Article
The results of two recent studies may provide multiple sclerosis patients with new options for symptom relief.
1. Newly Approved Ampyra Improves Walking in MS Patients
The Food and Drug Administration recently approved the marketing of Ampyra (dalfampridine), which was formerly known as fampridine SR from Acorda Therapeutics, for the drug’s ability to improve walking in patients with all forms of multiple sclerosis (MS).
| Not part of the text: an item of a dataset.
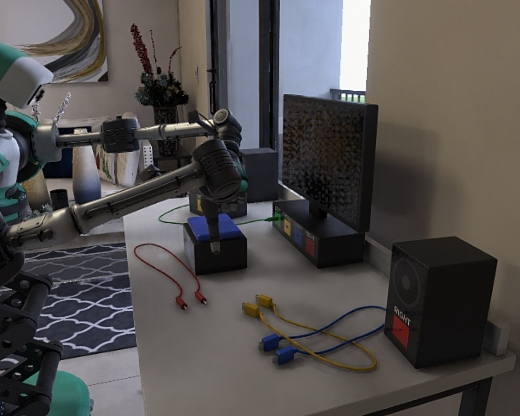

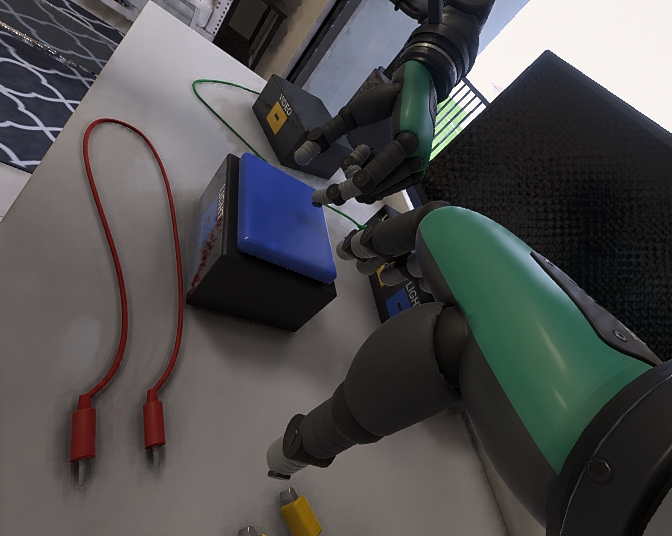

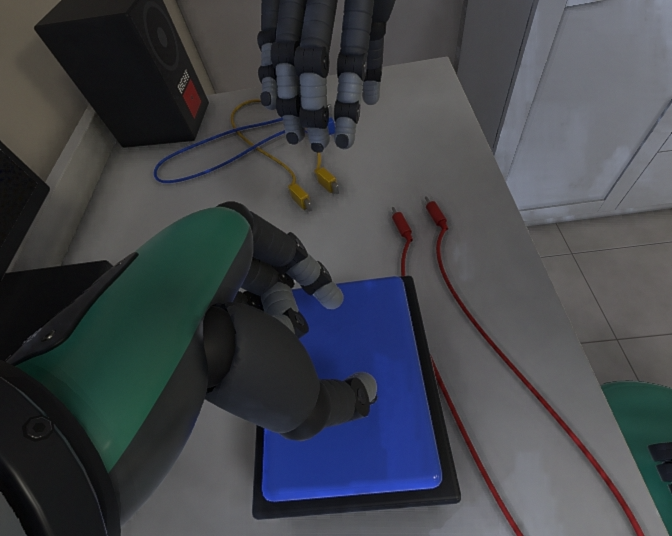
In a randomized, multi-center, double blind, controlled phase III trial, researchers found that timed walking speeds improved more “in the fampridine group (78/224 or 35%) than in the placebo group (6/72 or 8%; p<0·0001),” according to study results published in The Lancet. In addition, timed walked responders treated with Ampyra “showed greater improvement in 12-item multiple sclerosis walking scale scores (-6·84, 95% CI -9·65 to -4·02) than timed walk non-responders (0·05, -1·48 to 1·57; p=0·0002).”
“The FDA’s approval of Ampyra is wonderful news for many people with MS who experience problems with walking,” said John R. Richert, MD, Executive Vice President for Research & Clinical Programs at the National MS Society. “This brings a welcome symptomatic therapy that may restore some function and make a real difference in quality of life for a large number of people with different types of MS.”
2. Positive Study Results for Longer-acting Version of Interferon
In a study evaluating the potential increase in half-life, overall drug exposure (AUC), and biological potency of Prolor’s long-acting CTP-modified human interferon beta, researchers have found that the drug has 13 times prolonged half-life and 55 times AUC than commercially available recombinant IFN-beta. The CTP-modified human interferon beta also “demonstrated strong biological potency, as measured by several well-validated biomarkers including anti-viral activity and changes in neopterin, and 2’-5’ oligo A synthesase.”
According to the researchers, the results of this new study are consistent with the results of an earlier study that tested the efficacy of Prolor’s IFN-beta to treat cancer. In that study, the IFN-beta showed “100% inhibition of human melanoma tumors implanted in nude mice after eight days and 87.5% inhibition after 10 days, versus 50% inhibition with commercially available IFN-beta after eight days and just 12.5% inhibition after 10 days.”
“The results of this new primate study, together with the strong biological activity seen in our melanoma tumor growth model, further confirm the clinical potential for IFN-beta-CTP as a long-acting version for the treatment of multiple sclerosis, with the potential to provide important benefits to MS patients,” said Dr. Abraham Havron, CEO of PROLOR Biotech. “Many MS patients currently rely on IFN-beta to keep their disease in check, but to do so they must inject the drug frequently, with the attendant risk of adverse reactions that often accompany these injections. By potentially allowing these patients to dramatically reduce the required injection frequency, we believe our IFN-beta-CTP could significantly enhance their quality of life.”